He did this (the double standard thing) with his financial situation (recently), and a few other topics I forgot about. He also tells me nothing about his ex or his newborn child, and I had to go to his ex’s social media profile, awhile ago (I find that to be a problem because, as someone with 4 older half-siblings myself, and both my parents have half-siblings themselves, this is something we would need to discuss, because—as I have told him—fatherhood is a major goal of mine. It has been awhile since I brought up fatherhood, but he definitely knew beforehand). Also, if something happens to him (medically, financially, etc.), knowing I’d be his second spouse, I’d need to know if he has a will, if his ex is entitled to anything in the event of his death, financial losses, him needing insurance—things like that.

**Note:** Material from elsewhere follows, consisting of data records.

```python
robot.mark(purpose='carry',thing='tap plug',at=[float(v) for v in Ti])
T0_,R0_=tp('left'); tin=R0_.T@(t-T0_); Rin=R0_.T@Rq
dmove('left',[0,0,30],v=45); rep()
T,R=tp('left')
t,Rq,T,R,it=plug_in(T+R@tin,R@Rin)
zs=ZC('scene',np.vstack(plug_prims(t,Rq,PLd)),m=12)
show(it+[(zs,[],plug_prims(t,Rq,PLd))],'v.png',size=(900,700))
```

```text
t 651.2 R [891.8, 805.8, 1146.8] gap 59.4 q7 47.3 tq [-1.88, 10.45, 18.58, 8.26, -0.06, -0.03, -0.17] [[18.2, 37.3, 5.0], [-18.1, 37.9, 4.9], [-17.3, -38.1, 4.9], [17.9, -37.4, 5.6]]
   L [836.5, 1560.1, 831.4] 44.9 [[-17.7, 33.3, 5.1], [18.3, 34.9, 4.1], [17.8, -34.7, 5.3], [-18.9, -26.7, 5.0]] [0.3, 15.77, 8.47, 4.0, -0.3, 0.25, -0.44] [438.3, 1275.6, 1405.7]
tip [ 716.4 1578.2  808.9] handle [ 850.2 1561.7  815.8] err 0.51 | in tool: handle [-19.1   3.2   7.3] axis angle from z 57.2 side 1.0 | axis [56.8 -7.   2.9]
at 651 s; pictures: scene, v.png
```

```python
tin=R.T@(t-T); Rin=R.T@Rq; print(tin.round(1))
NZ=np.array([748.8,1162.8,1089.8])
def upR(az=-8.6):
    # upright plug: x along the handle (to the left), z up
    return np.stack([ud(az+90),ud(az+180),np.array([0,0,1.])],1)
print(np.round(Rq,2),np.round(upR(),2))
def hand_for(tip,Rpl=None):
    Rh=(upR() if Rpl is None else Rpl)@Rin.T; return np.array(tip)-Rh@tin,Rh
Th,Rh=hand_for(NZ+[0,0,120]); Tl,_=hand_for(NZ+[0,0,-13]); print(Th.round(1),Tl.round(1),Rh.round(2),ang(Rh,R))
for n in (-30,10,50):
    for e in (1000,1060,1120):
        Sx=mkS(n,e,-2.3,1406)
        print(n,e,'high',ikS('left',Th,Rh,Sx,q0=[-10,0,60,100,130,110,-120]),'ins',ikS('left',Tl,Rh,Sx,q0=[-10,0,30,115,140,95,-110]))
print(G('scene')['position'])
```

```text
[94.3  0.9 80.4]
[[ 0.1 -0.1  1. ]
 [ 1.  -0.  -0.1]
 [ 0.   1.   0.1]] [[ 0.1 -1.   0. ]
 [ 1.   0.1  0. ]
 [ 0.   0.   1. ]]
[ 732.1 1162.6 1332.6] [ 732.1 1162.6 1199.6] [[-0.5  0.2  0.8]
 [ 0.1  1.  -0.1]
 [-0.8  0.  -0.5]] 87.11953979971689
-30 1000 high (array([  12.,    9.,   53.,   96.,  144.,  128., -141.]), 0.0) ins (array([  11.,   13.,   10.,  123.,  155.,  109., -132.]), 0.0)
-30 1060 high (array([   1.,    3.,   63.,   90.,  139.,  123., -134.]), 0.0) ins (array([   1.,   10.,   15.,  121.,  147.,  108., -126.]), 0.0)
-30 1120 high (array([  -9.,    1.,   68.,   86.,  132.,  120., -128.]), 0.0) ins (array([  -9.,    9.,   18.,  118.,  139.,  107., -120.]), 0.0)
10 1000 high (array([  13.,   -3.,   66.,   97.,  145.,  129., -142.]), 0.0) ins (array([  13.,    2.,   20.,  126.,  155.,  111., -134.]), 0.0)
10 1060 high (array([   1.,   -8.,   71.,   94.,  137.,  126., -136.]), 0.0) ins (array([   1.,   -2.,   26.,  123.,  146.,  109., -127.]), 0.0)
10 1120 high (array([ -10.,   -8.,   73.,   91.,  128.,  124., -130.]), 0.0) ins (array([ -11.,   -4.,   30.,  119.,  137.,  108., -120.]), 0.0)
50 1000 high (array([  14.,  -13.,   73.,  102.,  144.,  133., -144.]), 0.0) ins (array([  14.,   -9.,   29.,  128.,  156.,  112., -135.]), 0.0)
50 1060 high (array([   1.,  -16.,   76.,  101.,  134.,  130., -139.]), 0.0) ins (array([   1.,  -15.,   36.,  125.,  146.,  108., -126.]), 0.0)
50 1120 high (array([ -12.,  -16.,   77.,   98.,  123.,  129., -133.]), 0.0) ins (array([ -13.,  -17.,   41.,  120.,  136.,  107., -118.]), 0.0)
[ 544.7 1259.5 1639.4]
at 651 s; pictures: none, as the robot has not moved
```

There could easily be other scenarios where I’d need to be knowledgeable of his situations, assets, insurance, wills, etc., but I can’t think of all of those, for right now. That’s why when he says he can’t discuss certain things, I get very concerned, because there can always be situations that arise, in the future, where I will need to know something about him, and it might be detrimental or start to affect me, because of my unawareness (which other people may not know, is because, he never discusses these things with me. He’s always adamant about it, too. But, I freely and willingly, discuss my life and he enjoys this and asks more questions and wants to know more, like a curious student….. See what I mean by double standards?)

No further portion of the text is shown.